Is the AI stock boom a dot-com-style bubble? David Rosenberg, Jeremy Siegel, and 5 other experts weigh in.
- Experts including David Rosenberg and analysts from Wall Street banks including Bank of America have compared the AI stock boom to the dot-com bubble that burst in 2000.
- At the same time, Wharton's Jeremy Siegel and Wedbush Securities' Dan Ives don't think that will be the case.
The stunning rally in artificial intelligence-related stocks this year surprised even equity bulls, but its breakneck speed and the investor frenzy around AI are inviting some unflattering comparisons to the late-1990s dot-com bubble.
Market pundits including veteran economist David Rosenberg and experts from Wall Street names such as Bank of America, UBS and TAM Asset Management have likened the surge in AI tech shares to the boom in internet-related stocks toward the end of the 20th century - which eventually ended with the market crash of 2000.
The tech-heavy Nasdaq 100 index has jumped 39% so far this year, fueled mainly by massive rallies in AI-related stocks such as Nvidia, Alphabet and Microsoft. Nvidia surged a stunning 192%, prompting some commentary suggesting the stock may be overvalued.
But not everyone thinks the AI stock boom has run too far. Wharton professor Jeremy Siegel has said he doesn't see the hype around the sector as a bubble and Tradier CEO Dan Raju told Insider that "the talk around an AI bust is unfounded at this stage."
Here's a selection of the latest expert views on the surge in artificial intelligence-related shares.
Michael Hartnett, Bank of America
Michael Hartnett, BofA Global Research's CIO, said AI is in a "baby bubble" for now and noted that "AI = internet."
Asset bubbles, whether they're in the "right things" such as the internet or the "wrong things" like housing, are always started by easy money and are ended by the Federal Reserve's interest-rate hikes, he said.
James Penny, TAM Asset Management
James Penny, the firm's CIO, said "companies that even mention the word AI in their earnings are seeing boosts to their share price" and that "smells very much like the dot-com era."

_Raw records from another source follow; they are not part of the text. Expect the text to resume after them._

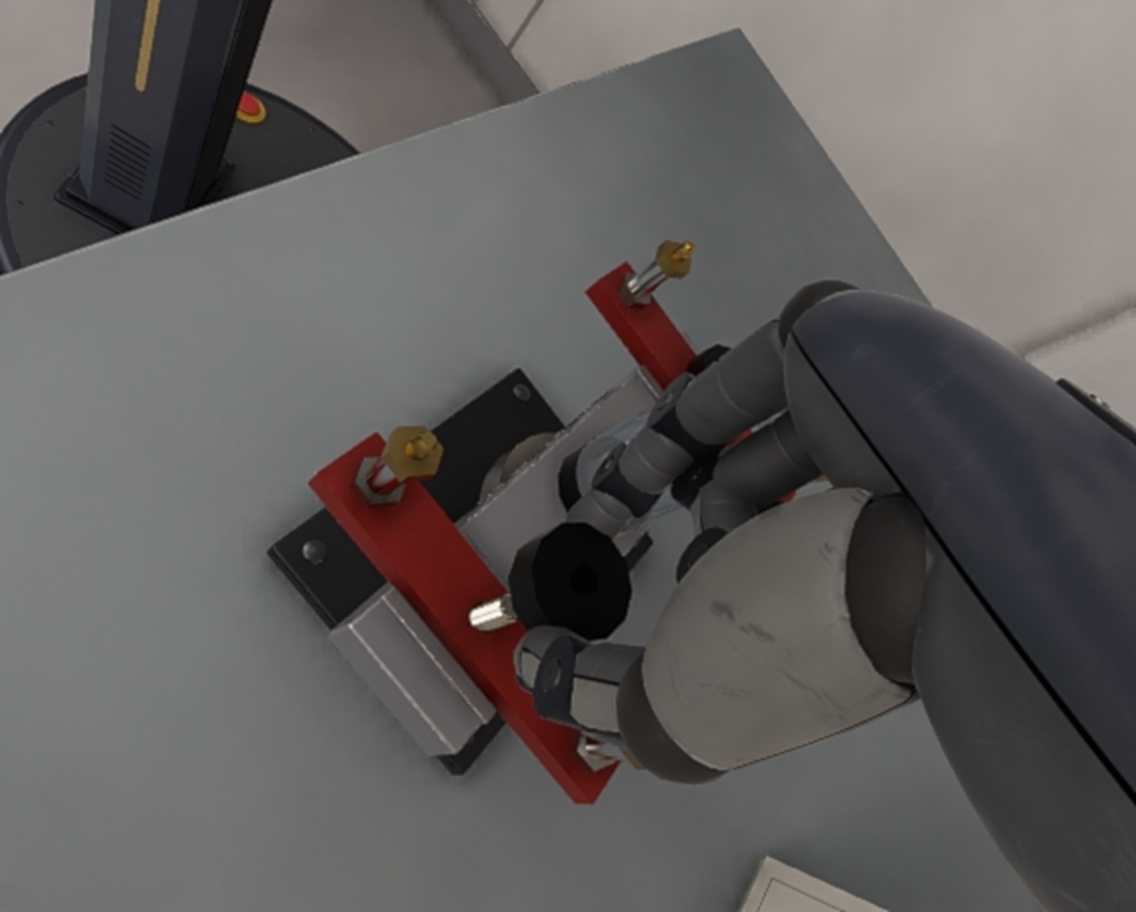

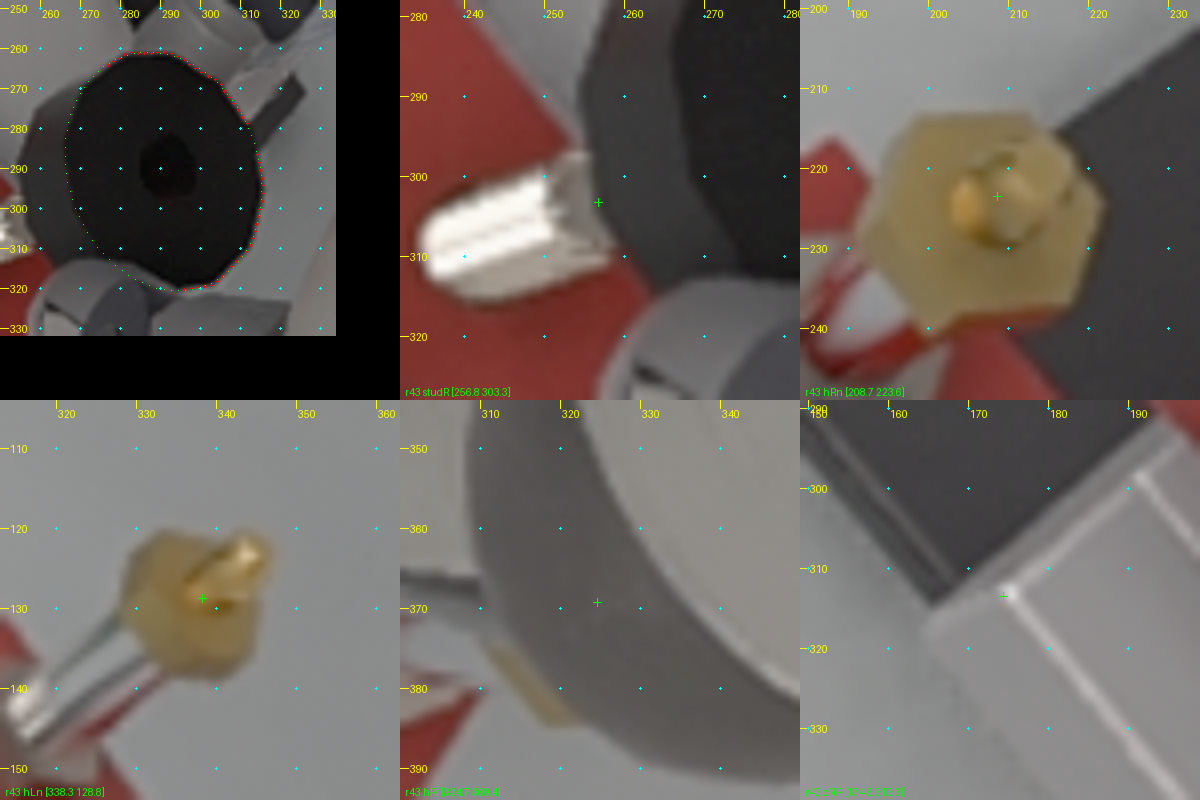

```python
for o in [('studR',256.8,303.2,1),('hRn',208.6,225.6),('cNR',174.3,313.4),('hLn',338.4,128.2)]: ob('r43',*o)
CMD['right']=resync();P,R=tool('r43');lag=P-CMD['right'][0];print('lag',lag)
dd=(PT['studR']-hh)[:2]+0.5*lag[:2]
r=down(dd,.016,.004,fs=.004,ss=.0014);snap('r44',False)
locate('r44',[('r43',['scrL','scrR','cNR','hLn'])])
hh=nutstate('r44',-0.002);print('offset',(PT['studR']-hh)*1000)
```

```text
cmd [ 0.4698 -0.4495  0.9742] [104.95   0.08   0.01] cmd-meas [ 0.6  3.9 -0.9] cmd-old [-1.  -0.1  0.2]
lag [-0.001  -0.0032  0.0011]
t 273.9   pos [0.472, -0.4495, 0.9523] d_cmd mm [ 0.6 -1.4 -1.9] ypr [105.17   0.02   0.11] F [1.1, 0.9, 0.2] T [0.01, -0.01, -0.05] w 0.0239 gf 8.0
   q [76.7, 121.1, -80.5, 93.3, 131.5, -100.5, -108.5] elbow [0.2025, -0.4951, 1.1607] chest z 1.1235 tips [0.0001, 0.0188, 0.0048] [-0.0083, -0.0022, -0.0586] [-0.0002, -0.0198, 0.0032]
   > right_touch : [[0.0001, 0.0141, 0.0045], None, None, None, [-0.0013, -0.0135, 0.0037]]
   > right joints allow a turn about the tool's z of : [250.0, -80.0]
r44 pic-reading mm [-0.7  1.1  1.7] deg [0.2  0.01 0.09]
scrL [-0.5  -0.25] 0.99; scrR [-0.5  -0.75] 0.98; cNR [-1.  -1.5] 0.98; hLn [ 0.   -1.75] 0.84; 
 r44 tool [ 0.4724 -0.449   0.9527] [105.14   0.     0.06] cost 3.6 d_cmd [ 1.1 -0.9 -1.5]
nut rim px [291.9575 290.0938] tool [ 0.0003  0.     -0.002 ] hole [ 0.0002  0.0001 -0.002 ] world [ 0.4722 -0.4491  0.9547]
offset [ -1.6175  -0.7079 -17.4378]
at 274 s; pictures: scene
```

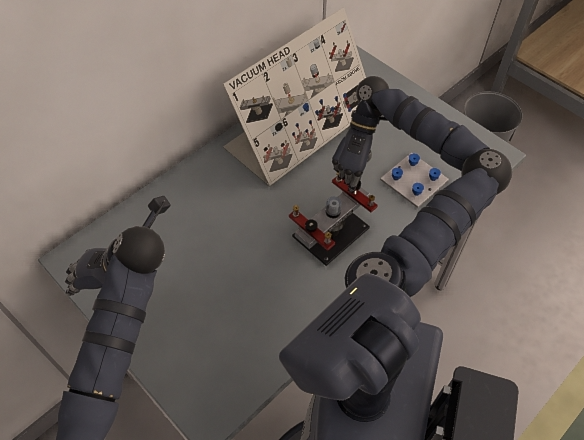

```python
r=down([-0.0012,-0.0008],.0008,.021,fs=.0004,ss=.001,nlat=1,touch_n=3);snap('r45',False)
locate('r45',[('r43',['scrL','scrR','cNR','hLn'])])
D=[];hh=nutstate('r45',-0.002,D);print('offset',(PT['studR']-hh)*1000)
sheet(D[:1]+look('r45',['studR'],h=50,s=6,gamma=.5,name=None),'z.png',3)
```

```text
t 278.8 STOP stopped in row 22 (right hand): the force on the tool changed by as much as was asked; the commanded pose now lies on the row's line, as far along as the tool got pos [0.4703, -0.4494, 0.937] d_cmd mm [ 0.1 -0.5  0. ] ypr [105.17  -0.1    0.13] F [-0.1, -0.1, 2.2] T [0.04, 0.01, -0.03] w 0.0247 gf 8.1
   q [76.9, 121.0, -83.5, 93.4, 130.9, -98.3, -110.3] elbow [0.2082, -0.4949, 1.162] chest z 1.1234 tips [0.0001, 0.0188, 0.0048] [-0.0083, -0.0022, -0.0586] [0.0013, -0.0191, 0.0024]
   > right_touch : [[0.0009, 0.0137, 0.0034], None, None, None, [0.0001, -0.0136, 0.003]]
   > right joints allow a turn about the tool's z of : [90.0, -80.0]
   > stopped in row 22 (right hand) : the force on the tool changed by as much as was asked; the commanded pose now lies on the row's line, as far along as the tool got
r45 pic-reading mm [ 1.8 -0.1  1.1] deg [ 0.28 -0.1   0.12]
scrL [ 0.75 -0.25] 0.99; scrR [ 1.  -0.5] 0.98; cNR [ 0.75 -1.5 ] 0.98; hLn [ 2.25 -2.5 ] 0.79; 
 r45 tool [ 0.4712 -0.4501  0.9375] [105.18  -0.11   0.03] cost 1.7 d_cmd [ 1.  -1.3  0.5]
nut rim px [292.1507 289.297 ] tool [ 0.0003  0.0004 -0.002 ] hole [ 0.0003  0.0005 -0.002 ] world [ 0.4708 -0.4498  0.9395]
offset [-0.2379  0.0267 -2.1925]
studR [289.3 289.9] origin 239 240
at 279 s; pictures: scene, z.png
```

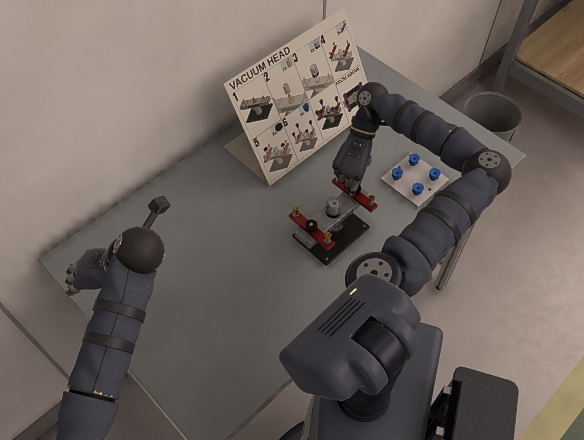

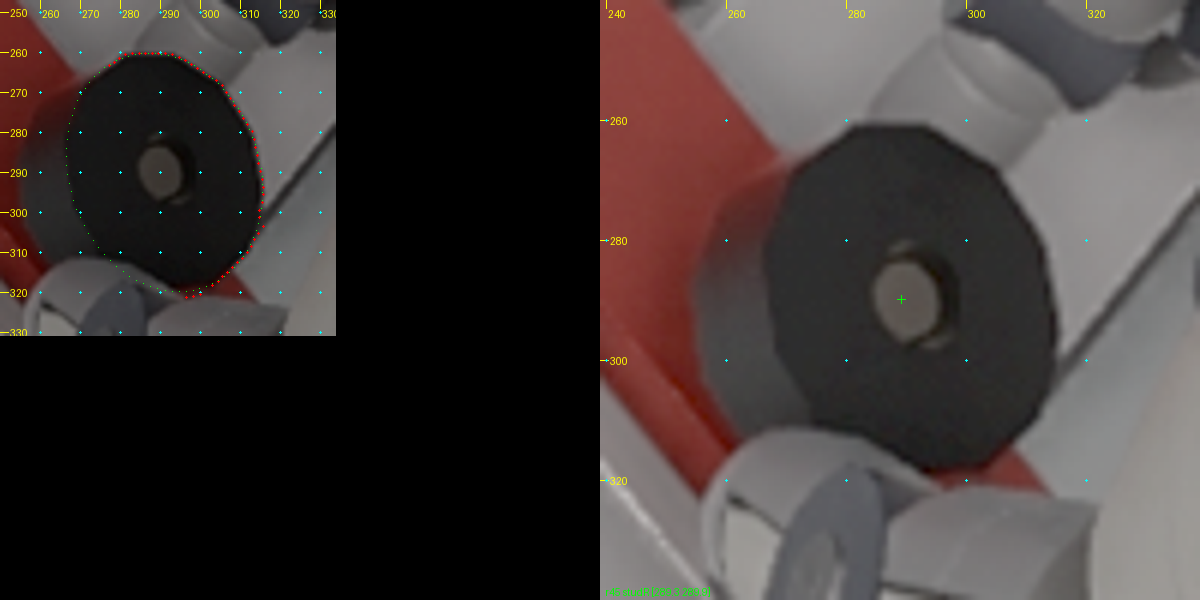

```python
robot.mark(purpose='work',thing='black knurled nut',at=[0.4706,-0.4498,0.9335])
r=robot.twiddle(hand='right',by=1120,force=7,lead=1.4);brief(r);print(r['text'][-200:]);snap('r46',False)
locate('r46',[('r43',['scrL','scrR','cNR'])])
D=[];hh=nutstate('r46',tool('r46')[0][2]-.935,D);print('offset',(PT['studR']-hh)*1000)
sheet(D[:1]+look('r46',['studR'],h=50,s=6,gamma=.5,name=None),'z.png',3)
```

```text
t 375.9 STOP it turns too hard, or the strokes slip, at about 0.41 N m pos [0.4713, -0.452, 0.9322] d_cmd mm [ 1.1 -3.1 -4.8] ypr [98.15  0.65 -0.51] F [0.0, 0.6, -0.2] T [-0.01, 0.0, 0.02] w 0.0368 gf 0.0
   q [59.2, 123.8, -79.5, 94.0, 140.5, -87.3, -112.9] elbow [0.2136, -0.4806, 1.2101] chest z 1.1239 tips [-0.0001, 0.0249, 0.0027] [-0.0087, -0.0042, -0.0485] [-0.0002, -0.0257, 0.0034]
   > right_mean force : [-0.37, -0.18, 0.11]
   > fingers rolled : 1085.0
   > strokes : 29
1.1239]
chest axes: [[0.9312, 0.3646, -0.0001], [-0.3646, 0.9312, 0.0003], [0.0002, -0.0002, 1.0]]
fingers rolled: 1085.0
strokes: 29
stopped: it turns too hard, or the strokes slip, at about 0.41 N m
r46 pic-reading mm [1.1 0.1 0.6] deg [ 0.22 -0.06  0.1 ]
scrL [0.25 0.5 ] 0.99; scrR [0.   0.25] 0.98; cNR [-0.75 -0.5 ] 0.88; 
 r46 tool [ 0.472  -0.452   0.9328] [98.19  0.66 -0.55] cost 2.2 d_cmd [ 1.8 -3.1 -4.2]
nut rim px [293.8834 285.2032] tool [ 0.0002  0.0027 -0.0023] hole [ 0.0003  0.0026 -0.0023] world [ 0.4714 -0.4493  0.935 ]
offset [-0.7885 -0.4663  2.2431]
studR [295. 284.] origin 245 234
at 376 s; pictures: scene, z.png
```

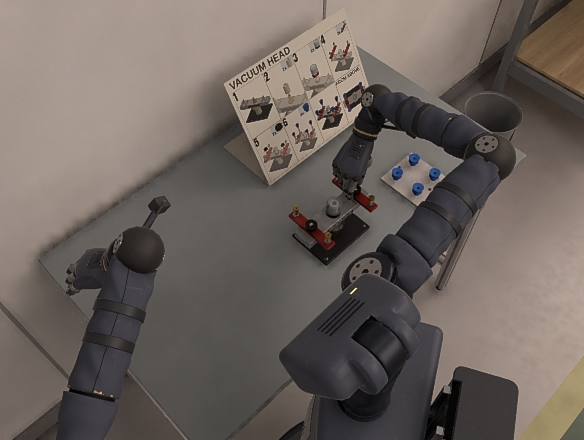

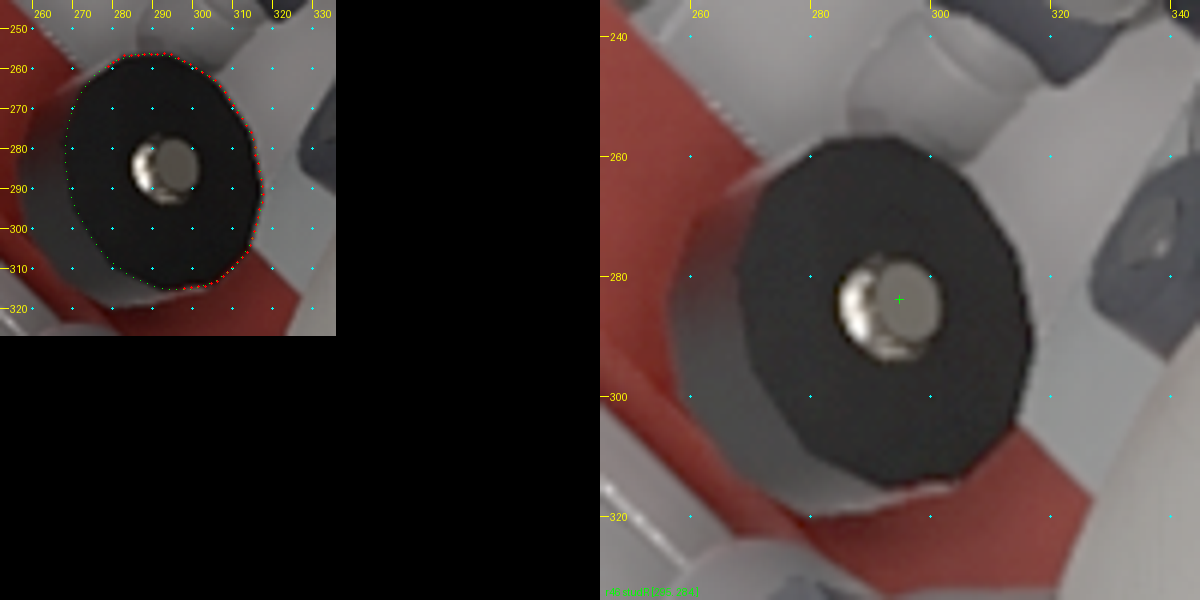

"I think the market has got a little bit over its skis. I'd put much larger odds on it coming down from here," he told Bloomberg.
Art Cashin, UBS
"I think AI is going to be a new mini-version of the dot-com," UBS's Art Cashin told CNBC. "Everything you hear, it's going to have an AI inflection, everything from new drugs and medicine, to predictive natures of all types. This is going to be interesting."
David Rosenberg, Rosenberg Research
"This type of corporate behavior is not too different from what took place in the dot-com bubble, with company after company satisfying investors' appetite for news on how it plans to incorporate the internet into its business — or boosting stocks just because they added '.com' to the name," veteran economist David Rosenberg wrote.
Dan Ives, Wedbush Securities
Wedbush's Dan Ives strongly disagrees that tech stocks are on the verge of a dot-com-like asset bubble or collapse given their valuations. He thinks the sector is set for a"1995 moment" similar to the boom that followed the advent of the internet.
"With massive cost cutting across the tech sector the last 9 months, stable enterprise spending, and a resilient consumer, we believe the stage is set for a '1995 moment' as AI is the most transformational technology we have seen since the Internet started to take shape," he wrote.
Jeremy Siegel, Wharton finance professor
The retired Wharton finance professor doesn't see the AI hype as a bubble, either. During the dot-com era, there were "tremendous valuations from companies that had no earnings," he said.
Dan Raju, Tradier CEO
Dan Raju, the fintech and brokerage firm's CEO, said it's wrong to look at the adoption of AI as similar to the dot-com bubble.
"In 1999, company valuations and crazy P/E ratios were based on completely unproven theories of immediate realizations around the internet by companies that never materialized," he wrote in emailed comments to Insider.
By contrast, "in 2023, we are seeing the realizations of AI benefits "right-here, right-now" by companies. The adoption curve is still at its inception, but the P/E ratio of companies are still in the sphere of reason."